Q: What is My Aged Care?

A: My Aged Care is an Australian Government website (www.myagedcare.gov.au) and national phone line (1800 200 422) providing up-to-date information about Australia’s aged care system and services.

Q: Why do we need My Aged Care?

A: The Australian Government has recognised that the aged care system is hard to understand and that finding information is difficult.

My Aged Care will make it easier for you to access information on aged care, have your needs assessed and find services within your local area.

Q: What will My Aged Care actually do?

A: My Aged Care will provide you with information about the aged care system and how to access services within your local area. You can call 1800 200 422 or visit the My Aged Care website (www.myagedcare.gov.au).

Q: How can My Aged Care help me?

A: My Aged Care can help you find clear and reliable information on the aged care system and information about aged care services provided in your local area.

The My Aged Care website will include information on aged care, information on healthy and active living and support to find health and aged care services.

The My Aged Care phone line will provide:
  • up-to-date information on aged care
  • help with using the My Aged Care website
  • referrals to assessment services
  • information about carer support services
  • written information upon request.

Q: When will I be able to use My Aged Care?

A: You can use My Aged Care from July 2013 via the My Aged Care website (www.myagedcare.gov.au) or the My Aged Care phone line (1800 200 422).

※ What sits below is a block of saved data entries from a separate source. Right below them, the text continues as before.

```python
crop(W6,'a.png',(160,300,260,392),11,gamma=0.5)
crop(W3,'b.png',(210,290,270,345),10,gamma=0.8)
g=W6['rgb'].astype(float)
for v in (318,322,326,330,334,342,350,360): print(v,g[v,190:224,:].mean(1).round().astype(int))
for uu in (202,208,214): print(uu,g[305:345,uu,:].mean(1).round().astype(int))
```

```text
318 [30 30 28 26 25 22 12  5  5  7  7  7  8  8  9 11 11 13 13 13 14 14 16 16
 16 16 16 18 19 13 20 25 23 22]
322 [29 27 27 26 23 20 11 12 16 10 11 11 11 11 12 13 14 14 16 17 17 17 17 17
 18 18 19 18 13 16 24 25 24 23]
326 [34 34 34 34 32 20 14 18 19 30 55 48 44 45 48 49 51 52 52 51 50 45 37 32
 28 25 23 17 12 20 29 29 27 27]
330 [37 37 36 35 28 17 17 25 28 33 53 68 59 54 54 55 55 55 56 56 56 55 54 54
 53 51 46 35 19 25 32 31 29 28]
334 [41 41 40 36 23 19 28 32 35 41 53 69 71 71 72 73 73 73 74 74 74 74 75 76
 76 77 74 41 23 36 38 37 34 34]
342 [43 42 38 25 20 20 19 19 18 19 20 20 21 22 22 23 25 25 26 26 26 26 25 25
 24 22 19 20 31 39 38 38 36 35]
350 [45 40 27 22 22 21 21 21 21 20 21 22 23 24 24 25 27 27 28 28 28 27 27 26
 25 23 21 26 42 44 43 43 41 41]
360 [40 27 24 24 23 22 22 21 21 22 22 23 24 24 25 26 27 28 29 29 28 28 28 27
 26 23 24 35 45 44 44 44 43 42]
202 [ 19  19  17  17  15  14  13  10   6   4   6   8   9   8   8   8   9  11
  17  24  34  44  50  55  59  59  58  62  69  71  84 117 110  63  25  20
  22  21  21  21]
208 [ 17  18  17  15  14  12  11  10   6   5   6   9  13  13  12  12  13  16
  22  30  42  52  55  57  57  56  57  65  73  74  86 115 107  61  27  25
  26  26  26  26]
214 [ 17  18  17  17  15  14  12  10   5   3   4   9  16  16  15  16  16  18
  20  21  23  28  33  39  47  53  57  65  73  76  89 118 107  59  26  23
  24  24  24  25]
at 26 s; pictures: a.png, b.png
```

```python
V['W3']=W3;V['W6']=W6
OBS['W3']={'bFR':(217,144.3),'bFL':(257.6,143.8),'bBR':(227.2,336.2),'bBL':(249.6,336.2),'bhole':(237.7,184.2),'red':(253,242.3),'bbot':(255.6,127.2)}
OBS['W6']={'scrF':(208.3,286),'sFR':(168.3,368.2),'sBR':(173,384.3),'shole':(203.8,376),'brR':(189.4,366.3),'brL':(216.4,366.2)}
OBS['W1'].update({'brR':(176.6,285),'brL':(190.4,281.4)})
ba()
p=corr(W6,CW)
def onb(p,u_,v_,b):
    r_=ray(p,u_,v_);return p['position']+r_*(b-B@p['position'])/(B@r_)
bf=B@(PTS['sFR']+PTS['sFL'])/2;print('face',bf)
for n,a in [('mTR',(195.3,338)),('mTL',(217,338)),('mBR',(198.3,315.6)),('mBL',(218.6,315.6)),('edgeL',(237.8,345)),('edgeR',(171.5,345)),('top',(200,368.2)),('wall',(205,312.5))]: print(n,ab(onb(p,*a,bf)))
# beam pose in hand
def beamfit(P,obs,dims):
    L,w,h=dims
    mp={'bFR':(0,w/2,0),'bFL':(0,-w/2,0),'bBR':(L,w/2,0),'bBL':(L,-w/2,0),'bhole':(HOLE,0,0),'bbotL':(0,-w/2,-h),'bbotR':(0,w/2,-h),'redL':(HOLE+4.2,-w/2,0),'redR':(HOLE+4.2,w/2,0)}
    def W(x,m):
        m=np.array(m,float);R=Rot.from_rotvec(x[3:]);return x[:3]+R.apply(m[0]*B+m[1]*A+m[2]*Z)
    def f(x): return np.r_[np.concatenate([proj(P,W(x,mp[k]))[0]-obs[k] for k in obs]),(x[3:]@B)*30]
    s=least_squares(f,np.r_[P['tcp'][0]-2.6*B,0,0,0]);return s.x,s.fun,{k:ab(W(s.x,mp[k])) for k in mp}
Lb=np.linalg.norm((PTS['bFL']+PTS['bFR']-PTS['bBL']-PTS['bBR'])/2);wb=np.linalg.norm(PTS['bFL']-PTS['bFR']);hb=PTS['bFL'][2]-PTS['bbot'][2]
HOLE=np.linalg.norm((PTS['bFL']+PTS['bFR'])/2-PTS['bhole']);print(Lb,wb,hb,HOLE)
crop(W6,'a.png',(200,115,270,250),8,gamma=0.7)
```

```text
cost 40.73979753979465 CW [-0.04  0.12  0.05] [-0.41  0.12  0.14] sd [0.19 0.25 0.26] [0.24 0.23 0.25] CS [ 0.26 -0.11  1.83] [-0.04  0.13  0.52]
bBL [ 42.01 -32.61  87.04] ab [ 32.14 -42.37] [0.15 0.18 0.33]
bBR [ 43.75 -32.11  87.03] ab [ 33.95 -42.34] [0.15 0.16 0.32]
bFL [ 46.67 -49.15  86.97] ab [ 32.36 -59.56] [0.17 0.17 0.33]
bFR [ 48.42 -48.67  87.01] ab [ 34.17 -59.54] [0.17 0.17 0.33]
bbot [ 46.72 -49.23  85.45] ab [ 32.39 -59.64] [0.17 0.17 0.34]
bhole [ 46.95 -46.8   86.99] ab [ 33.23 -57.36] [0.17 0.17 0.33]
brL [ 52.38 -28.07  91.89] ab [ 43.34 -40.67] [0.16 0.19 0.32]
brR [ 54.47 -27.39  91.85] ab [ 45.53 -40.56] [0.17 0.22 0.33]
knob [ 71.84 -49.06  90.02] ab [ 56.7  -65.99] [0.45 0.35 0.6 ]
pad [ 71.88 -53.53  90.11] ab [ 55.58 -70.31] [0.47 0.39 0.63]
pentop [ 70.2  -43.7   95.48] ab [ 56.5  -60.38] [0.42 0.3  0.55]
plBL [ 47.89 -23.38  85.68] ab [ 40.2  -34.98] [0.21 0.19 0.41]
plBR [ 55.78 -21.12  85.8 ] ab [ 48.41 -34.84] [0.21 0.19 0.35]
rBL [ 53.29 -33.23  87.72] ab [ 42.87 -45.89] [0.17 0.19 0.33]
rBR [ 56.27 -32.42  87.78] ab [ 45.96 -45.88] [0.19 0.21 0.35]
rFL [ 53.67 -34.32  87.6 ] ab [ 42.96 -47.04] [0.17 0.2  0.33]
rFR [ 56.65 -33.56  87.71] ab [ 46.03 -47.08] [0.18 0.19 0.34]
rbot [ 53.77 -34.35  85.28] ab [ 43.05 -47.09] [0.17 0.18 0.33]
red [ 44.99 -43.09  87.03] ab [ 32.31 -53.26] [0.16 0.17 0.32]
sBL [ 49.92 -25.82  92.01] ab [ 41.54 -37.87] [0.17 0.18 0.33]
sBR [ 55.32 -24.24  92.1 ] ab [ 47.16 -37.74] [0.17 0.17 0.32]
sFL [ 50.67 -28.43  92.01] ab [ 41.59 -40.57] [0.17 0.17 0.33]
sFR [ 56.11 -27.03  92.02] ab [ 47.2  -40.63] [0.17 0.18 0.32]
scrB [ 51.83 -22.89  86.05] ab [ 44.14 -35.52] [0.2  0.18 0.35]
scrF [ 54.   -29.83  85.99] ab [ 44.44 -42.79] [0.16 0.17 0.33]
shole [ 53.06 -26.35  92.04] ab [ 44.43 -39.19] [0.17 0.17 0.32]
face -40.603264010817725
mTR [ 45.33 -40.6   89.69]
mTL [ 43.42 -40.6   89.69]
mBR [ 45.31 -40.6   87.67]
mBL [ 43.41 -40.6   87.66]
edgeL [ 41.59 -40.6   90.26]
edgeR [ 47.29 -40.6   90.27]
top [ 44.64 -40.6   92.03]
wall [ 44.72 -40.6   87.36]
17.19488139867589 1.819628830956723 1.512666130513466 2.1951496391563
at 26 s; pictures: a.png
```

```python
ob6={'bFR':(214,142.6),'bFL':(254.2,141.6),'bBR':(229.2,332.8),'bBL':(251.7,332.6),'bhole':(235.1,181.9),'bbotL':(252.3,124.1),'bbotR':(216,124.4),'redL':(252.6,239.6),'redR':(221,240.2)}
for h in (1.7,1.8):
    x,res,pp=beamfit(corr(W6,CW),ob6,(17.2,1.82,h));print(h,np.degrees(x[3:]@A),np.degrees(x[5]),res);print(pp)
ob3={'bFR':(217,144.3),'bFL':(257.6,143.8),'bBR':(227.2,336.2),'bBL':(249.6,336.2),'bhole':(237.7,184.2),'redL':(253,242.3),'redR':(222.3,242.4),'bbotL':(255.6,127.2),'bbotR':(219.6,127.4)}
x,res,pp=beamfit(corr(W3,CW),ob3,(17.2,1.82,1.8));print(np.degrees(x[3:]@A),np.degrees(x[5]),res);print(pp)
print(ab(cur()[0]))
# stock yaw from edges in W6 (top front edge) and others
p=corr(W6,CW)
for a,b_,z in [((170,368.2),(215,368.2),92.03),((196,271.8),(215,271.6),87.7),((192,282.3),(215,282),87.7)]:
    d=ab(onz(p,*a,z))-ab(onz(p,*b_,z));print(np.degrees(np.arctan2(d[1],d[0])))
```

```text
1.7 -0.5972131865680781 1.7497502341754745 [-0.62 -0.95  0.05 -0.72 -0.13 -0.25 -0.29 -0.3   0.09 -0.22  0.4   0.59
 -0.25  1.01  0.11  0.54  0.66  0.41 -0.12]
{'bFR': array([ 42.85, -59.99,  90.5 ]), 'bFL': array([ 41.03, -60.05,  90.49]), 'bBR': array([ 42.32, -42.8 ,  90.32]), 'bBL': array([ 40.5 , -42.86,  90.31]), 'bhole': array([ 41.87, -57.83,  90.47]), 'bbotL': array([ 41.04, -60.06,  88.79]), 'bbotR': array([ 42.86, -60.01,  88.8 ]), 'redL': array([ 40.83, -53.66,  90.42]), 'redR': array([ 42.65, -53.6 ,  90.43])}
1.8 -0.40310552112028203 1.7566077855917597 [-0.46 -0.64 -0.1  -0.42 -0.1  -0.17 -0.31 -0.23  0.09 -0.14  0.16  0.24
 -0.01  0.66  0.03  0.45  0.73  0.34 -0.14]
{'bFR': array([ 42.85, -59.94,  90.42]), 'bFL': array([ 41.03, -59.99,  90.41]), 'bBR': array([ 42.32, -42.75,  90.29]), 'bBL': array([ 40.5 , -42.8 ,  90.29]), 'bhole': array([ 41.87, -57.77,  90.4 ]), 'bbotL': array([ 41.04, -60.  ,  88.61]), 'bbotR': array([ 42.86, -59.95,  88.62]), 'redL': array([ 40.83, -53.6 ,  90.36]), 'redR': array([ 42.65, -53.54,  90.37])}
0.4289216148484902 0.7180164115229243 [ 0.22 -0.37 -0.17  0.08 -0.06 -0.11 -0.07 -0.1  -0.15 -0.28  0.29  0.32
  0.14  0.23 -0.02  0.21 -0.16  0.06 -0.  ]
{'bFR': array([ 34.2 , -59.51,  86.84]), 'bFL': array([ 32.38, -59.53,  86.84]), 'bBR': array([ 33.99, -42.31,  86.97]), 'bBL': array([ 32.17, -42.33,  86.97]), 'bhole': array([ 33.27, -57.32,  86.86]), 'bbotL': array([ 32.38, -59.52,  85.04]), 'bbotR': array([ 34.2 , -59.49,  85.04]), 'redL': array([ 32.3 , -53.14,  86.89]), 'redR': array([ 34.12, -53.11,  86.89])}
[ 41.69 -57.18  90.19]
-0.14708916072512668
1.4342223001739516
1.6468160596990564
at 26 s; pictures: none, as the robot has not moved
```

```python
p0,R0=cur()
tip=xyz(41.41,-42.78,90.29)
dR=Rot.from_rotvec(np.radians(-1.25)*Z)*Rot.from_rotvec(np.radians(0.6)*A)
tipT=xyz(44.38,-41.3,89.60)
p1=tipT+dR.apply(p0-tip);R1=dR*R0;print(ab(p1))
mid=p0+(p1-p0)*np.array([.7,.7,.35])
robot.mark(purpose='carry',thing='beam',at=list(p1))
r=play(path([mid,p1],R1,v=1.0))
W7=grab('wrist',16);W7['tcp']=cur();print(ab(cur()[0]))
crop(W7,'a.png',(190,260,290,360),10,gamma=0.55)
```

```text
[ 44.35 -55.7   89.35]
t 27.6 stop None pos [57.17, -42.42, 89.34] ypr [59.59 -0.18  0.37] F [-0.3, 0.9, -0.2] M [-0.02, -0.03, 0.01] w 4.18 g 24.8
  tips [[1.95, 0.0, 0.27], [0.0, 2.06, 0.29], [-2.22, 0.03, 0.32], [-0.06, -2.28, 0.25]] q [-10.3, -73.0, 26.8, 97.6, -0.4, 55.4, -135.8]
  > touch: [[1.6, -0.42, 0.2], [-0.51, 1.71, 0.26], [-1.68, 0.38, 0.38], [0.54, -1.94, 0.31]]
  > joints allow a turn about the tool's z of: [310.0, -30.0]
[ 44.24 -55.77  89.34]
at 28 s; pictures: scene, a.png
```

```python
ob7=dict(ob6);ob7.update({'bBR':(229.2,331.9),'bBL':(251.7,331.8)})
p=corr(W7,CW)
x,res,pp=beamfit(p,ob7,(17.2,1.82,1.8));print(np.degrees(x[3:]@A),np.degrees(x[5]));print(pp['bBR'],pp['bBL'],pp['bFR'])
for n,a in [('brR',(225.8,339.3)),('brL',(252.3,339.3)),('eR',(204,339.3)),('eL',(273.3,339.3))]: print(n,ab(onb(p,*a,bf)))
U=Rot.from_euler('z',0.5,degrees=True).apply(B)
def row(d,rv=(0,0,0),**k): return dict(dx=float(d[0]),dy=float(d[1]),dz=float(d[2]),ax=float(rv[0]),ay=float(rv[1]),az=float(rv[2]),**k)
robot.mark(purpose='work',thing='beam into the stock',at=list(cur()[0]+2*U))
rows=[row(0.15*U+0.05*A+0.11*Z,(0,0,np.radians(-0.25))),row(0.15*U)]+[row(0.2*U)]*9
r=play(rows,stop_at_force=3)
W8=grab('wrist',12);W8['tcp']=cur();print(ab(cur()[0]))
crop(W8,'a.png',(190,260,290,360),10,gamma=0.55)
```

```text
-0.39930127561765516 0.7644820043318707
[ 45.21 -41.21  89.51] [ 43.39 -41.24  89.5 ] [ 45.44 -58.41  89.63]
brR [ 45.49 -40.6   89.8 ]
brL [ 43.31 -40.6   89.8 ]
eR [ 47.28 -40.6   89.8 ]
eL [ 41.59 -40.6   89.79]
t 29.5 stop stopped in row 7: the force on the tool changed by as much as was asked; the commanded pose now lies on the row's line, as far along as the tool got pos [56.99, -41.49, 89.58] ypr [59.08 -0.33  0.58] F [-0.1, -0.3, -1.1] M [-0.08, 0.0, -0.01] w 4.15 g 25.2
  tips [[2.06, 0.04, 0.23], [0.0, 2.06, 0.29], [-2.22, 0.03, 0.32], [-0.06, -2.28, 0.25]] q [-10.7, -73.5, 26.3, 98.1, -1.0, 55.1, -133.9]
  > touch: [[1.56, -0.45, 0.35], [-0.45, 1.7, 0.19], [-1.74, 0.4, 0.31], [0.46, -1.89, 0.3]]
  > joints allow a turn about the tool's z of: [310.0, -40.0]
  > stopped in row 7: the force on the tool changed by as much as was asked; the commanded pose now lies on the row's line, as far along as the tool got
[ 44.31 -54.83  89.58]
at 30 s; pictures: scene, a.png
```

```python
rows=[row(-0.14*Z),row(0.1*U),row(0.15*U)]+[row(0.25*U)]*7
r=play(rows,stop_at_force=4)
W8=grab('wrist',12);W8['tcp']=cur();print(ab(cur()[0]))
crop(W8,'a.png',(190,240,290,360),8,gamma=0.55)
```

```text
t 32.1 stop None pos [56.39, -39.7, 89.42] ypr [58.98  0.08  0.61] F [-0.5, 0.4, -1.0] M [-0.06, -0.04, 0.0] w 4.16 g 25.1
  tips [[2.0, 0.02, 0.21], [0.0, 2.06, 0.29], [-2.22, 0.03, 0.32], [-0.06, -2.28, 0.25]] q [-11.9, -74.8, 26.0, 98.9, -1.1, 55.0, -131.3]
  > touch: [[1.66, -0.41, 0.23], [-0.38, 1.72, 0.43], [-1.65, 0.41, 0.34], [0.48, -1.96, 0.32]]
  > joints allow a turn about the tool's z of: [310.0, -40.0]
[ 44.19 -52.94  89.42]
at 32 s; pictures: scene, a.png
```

Q: Who can call the My Aged Care phone line?

A: Anyone can call the My Aged Care phone line to get information on aged care, help with using the My Aged Care website, or ask for details of aged care services in their local area.

Q: When can I call the My Aged Care phone line?

A: You can call the My Aged Care phone line from 8am-8pm Monday to Friday and 10am-2pm Saturday (your local time). The My Aged Care phone line will be closed on Sundays and national public holidays.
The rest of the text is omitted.